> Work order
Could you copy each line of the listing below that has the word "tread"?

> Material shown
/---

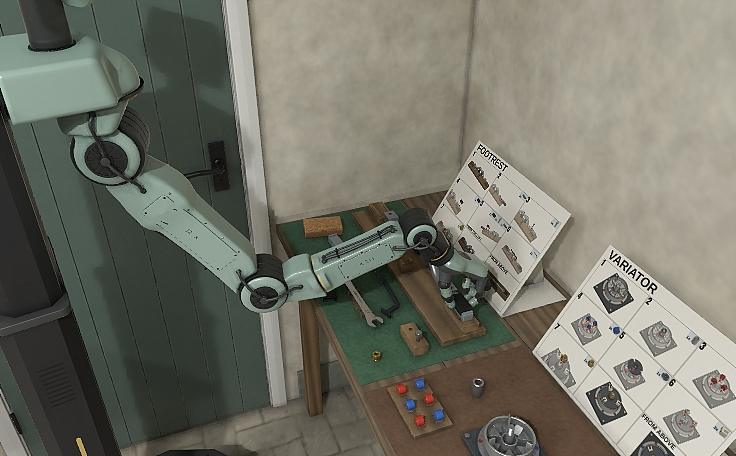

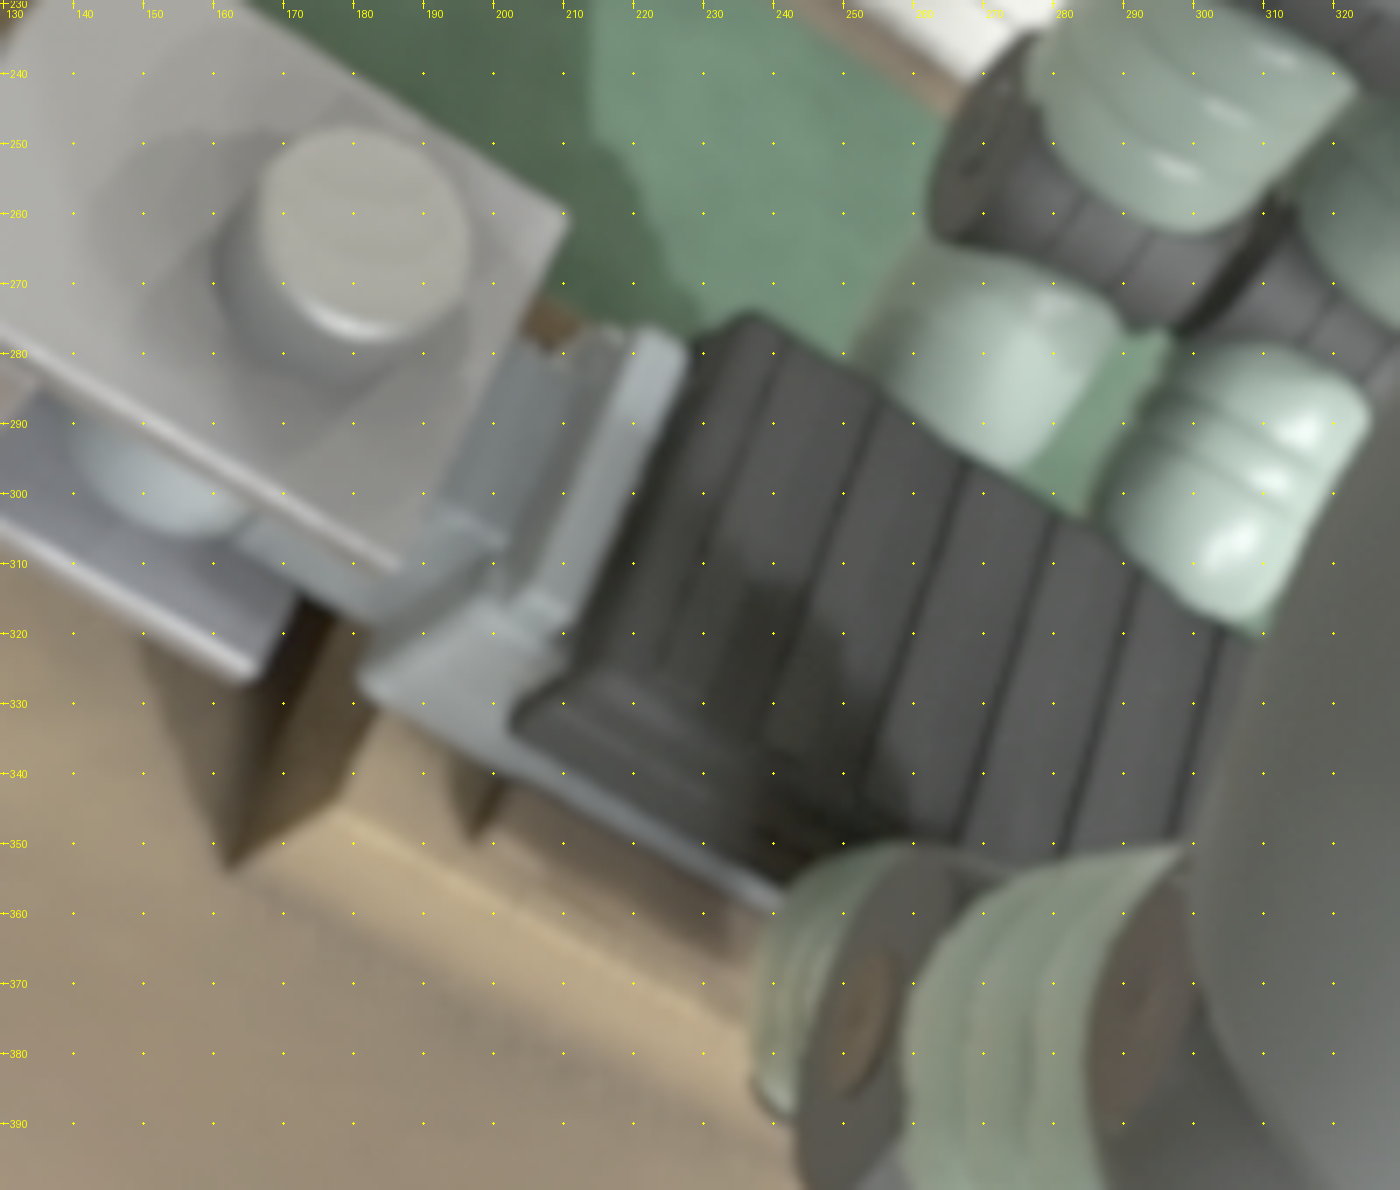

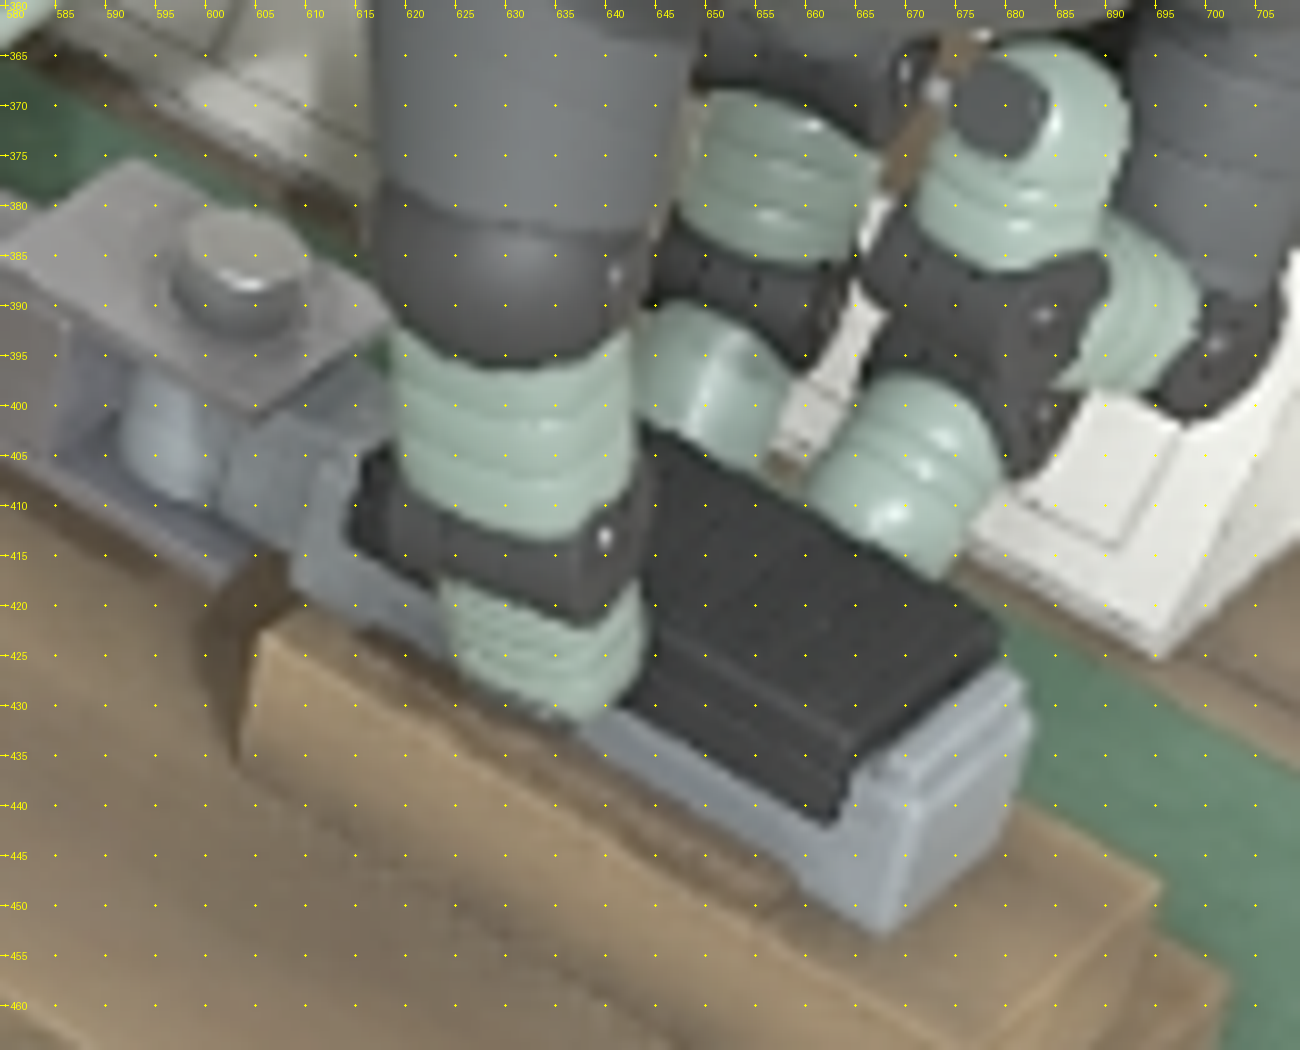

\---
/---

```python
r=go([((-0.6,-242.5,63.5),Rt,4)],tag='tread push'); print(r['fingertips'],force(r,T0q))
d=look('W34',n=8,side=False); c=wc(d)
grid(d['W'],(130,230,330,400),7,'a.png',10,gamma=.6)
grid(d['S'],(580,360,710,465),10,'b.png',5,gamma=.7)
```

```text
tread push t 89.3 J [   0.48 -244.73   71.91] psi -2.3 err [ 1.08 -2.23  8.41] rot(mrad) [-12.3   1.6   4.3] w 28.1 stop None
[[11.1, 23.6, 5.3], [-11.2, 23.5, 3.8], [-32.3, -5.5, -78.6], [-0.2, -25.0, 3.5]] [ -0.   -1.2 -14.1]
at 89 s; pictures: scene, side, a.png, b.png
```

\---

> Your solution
r=go([((-0.6,-242.5,63.5),Rt,4)],tag='tread push'); print(r['fingertips'],force(r,T0q))
tread push t 89.3 J [   0.48 -244.73   71.91] psi -2.3 err [ 1.08 -2.23  8.41] rot(mrad) [-12.3   1.6   4.3] w 28.1 stop None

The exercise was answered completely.